Parce que je connais Philippe depuis de nombreuses années, que lui et Yamaha ont toujours été à mes côtés avec fidélité et j’aime ça! J’aime avoir les bonnes personnes autour de moi. 

Penses tu apporter des changements pour la saison 2017 ? Préparation, logistique, approche ,… ?

Tu essaies toujours d’avoir une approche de la course la plus professionnelle possible, Il est vrai que je ne me suis jamais pris au sérieux sur le championnat de Belgique et que je n’ai jamais poussé l’entraînement, mais j’aimerai bien pouvoir rouler un peu plus en moto, en préparation pure. Mais est ce que j’en ai encore l’envie et la motivation? Ceci dit, ma passion du VTT devrait m’apporter un plus cette année (Rire)

  

 

Quelles sont les épreuves prévues à ton programme 2017 ?

Je pensais lever le pied cette année, ne faire que quelques piges, mais vu le peu d’enduro ( Actuellement) cette année, je vais faire le championnat entier (Rire)

J’organise aussi des sorties de trois à quatre jours par session en groupe au rythme de plus ou moins huit à l’année, en Espagne et en Italie. Au programme, de l’enduro dans des cadres superbes et après l’effort, le plaisir des papilles entre amis enduristes.

Plus d’infos sur les week-ends de Cédric  ICI

 

Quelle serait ta saison idéale par rapport à ton programme ?

Prendre du plaisir, pas de blessures et pourquoi pas aller chercher un titre… Et bien sur, de belles sorties « enduro-gastronomie » comme dit juste avant. 

 

Ton meilleur souvenir (de tous) ?

J’en ai vraiment deux, le premier est ma première victoire en GP à Namur en 2003 et le second, c’est en 2004, à Valkenswaard, je fais 1 et 2 en manches, ex aequo avec Stephane (Everts) et mon fils naît le soir même. Deux moments très forts!

 

Ton pire moment (de tous) ?

Je n’en ai pas spécialement un de pire…, les blessures! Ce sont toujours des moments difficiles et durs! Surtout quand ça met un frein à une saison ou pire, la fin à une carrière.

J’ai aussi une pensée pour mon père, parti beaucoup trop tôt…!

 

Comment vois-tu ton avenir et celui de la discipline à court, moyen, et long terme ?

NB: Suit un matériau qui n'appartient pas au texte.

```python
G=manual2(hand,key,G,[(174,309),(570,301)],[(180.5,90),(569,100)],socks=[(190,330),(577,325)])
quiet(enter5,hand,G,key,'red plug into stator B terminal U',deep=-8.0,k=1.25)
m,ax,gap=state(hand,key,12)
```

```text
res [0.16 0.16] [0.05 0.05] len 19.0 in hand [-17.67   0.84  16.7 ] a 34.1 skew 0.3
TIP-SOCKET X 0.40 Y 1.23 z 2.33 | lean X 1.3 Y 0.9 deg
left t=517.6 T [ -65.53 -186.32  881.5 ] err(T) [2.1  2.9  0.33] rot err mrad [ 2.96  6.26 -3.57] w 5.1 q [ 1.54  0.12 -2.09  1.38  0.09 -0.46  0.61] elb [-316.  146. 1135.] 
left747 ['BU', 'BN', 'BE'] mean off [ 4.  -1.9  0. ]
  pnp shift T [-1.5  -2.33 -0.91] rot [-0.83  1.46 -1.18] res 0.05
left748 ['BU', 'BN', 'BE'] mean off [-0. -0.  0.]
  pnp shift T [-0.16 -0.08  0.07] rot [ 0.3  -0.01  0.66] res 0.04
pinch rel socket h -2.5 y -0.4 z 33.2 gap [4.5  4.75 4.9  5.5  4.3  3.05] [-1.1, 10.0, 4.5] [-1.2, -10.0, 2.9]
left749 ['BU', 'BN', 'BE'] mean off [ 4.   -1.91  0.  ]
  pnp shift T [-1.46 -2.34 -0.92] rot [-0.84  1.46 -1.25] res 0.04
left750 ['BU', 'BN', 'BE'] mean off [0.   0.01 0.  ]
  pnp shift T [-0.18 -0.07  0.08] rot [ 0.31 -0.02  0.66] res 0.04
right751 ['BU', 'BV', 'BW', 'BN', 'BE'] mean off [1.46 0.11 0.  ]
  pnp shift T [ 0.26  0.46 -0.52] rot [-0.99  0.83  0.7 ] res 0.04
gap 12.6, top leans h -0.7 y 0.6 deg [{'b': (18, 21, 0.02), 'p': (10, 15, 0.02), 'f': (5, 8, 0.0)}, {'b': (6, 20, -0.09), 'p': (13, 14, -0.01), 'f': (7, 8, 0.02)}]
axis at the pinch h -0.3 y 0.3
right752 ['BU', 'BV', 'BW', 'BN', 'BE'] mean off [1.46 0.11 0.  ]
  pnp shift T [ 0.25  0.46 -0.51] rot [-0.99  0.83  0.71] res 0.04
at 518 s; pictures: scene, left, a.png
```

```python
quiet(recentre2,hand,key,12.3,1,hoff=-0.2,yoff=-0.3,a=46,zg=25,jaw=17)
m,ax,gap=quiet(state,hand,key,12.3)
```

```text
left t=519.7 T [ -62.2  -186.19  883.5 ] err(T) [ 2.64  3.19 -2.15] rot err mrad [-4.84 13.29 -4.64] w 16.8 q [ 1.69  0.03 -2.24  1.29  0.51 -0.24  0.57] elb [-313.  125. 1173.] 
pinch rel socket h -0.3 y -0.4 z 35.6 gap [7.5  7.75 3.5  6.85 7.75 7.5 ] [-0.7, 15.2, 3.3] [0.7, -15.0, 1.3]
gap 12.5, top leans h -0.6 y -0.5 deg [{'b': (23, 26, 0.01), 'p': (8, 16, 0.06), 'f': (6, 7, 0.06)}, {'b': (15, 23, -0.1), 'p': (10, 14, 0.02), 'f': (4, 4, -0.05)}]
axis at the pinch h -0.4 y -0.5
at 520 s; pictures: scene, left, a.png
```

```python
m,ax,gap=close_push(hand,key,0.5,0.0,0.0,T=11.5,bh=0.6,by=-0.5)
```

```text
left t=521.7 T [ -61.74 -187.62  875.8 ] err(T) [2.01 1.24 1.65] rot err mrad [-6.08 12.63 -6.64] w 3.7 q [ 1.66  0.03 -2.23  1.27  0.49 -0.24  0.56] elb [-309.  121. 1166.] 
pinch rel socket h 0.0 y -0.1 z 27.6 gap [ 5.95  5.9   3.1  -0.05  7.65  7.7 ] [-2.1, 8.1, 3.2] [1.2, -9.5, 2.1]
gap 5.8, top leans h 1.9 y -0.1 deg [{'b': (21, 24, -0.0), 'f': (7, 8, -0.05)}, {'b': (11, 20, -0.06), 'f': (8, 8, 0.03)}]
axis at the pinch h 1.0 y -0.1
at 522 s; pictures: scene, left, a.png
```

On dépend toujours d’un pays qui ne fait rien pour ses sportifs, toutes disciplines comprises, à part peut-être le comité olympique ou ça se passe plus ou moins bien parce que c’est reconnu et qu’il y a toujours du budget, mais pour ce qui est des sports mécaniques, c’est le néant!

Alors, soit un jour il y aura une sonnette d’alarme et une prise de conscience, soit nous allons mourir comme ça, à petit feu! Tant qu’il n’y aura pas une prise de conscience globale, un budget alloué par l’état et des terrains mis à dispositions, on continuera à se battre contre un mur!

 

Combien de temps te vois-tu continuer à pratiquer ce sport ?

Ecoute, chaque année je me remets en question, chaque année je dis: c’est la dernière! Cela fait 5 ans que c’est la dernière!

Et chaque année, on me donne du bon matériel, on me motive et je remets le couvert! Un jour, ça va bien finir par me fatiguer…

Mais bon, on va dire que tant que j’aurai le niveau et que je ne suis pas lassé de tout ça, je serai sur une moto (Rire)

 

Quels sont tes sponsors et aides pour la saison ?

→ Yamaha Belgique

→ MX-Action

→ Lazer

→ Acerbis

→ Sidi

 

As-tu des personnes à remercier, à mettre en lumière ?

AU point de vue sportif: Philippe Blondiau (MX-Action) Pour le bon matos, le suivi,… et Yamaha qui est une équipe familiale, avec Pierre (Gillion) entre autre.

Pour le privé, ma compagne Elise qui supporte et me supporte, mes deux mecs, l’aspect familial est très important pour moi.

Et toutes les personnes autour de moi, qui me supporte de près ou de loin.

 

 

Merci d’avoir joué le jeu et d’avoir répondu à mes questions, je te souhaite une excellente saison 2017.

Merci à toi Chris, c’était sympa et à bientôt.